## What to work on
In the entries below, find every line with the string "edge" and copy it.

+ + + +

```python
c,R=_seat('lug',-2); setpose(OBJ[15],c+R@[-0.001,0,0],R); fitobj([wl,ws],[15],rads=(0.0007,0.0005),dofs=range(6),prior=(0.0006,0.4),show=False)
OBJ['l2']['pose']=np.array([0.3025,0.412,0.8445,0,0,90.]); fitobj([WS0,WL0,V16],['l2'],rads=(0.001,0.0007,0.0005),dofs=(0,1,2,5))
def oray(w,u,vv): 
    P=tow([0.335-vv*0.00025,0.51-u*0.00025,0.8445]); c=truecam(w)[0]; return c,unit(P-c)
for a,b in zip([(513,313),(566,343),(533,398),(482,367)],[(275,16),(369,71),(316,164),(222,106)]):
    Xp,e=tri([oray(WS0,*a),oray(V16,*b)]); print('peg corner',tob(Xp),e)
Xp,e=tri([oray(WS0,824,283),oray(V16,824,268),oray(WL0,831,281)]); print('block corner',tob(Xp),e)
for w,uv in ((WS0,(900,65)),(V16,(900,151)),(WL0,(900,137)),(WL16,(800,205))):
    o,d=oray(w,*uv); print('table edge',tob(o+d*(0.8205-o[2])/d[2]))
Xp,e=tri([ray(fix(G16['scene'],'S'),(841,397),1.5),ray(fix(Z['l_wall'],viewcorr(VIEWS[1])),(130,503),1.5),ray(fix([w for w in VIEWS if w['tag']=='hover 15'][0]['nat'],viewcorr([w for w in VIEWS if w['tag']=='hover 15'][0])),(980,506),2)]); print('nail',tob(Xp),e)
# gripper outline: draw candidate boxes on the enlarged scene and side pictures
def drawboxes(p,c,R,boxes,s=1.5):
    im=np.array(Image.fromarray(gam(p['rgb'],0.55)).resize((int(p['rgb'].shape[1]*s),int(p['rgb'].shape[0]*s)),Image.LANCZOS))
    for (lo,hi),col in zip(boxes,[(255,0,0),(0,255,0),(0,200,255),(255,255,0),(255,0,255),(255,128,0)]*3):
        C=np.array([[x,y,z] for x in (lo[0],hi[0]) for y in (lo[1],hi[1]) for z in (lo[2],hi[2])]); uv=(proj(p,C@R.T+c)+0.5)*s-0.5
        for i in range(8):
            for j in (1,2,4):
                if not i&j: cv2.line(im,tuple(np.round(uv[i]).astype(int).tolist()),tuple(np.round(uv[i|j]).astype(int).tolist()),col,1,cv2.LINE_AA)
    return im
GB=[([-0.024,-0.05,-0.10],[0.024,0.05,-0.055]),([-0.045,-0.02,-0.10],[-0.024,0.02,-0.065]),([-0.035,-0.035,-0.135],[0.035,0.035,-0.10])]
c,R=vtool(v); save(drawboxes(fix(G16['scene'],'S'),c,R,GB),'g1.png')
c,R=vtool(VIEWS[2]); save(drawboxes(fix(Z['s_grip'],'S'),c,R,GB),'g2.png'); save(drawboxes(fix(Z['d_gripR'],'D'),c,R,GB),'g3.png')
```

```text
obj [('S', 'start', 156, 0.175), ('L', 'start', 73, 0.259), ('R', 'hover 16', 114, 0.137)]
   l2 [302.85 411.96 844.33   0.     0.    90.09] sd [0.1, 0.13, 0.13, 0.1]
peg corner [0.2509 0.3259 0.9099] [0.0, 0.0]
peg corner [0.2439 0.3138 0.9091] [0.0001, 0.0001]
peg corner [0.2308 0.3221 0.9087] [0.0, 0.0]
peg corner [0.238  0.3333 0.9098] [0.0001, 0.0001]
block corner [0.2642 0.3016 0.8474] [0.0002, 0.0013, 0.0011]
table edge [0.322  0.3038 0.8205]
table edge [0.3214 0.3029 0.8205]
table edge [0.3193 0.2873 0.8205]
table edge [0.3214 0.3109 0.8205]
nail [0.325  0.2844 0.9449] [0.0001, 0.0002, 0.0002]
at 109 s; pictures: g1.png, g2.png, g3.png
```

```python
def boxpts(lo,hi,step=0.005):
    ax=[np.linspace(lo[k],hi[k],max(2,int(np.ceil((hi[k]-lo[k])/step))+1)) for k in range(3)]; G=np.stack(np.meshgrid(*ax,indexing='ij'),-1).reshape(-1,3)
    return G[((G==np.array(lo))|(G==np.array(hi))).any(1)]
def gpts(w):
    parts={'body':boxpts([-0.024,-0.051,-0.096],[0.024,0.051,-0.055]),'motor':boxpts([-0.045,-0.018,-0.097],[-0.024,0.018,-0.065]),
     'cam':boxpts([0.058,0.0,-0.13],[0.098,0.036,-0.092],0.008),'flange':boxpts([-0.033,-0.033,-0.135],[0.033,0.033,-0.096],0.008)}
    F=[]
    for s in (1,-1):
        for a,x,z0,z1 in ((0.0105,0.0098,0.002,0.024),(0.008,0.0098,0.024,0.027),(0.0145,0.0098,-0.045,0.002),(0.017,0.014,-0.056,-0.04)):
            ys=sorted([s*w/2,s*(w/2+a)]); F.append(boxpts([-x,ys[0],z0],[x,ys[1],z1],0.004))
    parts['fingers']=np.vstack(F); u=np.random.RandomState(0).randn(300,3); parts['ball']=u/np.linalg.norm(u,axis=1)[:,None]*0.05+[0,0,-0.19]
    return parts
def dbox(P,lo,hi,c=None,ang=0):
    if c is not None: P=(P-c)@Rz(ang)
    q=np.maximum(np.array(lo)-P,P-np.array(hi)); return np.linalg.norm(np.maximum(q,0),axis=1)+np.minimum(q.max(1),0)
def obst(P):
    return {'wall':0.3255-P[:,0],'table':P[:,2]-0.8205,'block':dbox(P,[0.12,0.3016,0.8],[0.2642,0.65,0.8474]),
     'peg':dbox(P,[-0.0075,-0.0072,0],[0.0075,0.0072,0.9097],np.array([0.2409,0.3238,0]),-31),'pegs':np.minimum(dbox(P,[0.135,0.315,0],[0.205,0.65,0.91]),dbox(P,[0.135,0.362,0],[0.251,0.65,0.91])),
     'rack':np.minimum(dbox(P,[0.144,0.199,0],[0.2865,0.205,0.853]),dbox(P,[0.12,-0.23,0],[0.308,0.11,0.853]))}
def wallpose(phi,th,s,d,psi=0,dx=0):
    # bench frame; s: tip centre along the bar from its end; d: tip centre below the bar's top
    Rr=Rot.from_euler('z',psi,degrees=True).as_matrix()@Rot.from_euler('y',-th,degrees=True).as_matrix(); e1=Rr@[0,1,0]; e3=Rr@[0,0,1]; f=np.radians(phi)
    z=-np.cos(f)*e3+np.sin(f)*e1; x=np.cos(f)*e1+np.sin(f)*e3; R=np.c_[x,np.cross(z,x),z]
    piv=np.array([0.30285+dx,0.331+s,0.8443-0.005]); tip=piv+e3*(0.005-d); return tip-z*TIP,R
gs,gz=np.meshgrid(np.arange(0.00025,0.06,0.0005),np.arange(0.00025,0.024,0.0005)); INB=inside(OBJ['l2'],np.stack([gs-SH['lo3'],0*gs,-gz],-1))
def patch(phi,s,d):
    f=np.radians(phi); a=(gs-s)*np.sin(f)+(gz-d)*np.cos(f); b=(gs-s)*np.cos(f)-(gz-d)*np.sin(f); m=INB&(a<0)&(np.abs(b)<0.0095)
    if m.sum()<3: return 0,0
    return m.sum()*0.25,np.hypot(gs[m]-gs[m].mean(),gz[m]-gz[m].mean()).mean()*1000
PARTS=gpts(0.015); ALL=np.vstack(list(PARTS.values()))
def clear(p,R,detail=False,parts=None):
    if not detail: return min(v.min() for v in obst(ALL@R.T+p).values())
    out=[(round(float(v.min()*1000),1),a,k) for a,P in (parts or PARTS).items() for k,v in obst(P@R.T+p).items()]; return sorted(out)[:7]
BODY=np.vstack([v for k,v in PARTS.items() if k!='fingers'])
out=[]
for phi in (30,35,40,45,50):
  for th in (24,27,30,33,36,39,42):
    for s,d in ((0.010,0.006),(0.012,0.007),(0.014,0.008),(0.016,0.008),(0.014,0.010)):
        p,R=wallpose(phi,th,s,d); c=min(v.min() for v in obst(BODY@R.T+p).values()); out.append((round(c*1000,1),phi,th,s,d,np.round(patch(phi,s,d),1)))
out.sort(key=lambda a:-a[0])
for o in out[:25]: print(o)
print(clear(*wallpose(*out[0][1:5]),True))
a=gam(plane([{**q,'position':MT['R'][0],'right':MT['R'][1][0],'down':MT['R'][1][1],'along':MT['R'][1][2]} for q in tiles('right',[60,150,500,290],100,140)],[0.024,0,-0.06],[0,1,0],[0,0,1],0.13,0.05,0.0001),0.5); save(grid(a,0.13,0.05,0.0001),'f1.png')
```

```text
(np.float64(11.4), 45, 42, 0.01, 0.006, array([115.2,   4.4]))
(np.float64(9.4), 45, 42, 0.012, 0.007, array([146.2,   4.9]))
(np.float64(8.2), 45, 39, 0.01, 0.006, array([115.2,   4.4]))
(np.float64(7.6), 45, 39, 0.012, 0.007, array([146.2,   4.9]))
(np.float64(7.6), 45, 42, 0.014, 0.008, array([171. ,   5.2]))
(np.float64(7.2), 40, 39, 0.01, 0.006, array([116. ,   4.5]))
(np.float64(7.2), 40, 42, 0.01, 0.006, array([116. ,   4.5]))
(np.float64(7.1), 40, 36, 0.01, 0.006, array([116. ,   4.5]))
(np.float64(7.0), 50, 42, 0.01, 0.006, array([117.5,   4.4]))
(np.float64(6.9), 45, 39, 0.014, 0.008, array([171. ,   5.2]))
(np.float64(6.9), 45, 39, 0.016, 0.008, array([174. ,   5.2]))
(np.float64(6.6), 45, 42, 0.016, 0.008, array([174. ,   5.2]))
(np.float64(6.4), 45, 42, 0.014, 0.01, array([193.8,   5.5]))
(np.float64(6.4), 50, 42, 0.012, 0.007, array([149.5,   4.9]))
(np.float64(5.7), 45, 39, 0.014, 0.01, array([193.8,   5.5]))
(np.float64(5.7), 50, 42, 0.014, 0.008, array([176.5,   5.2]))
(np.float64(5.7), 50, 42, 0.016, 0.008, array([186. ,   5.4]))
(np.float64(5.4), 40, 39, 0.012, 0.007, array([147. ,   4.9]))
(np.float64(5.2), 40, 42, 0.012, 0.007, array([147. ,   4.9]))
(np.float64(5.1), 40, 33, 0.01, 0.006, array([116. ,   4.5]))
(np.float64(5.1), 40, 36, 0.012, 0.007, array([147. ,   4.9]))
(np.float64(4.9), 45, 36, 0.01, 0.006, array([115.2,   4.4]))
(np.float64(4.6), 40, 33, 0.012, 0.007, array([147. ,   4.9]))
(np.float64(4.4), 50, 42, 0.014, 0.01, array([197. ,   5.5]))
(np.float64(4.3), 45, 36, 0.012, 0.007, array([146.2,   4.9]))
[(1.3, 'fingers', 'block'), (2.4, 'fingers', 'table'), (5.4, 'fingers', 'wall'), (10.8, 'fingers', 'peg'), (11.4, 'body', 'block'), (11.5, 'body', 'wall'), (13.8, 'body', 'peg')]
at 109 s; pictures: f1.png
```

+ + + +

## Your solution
    o,d=oray(w,*uv); print('table edge',tob(o+d*(0.8205-o[2])/d[2]))
table edge [0.322  0.3038 0.8205]
table edge [0.3214 0.3029 0.8205]
table edge [0.3193 0.2873 0.8205]
table edge [0.3214 0.3109 0.8205]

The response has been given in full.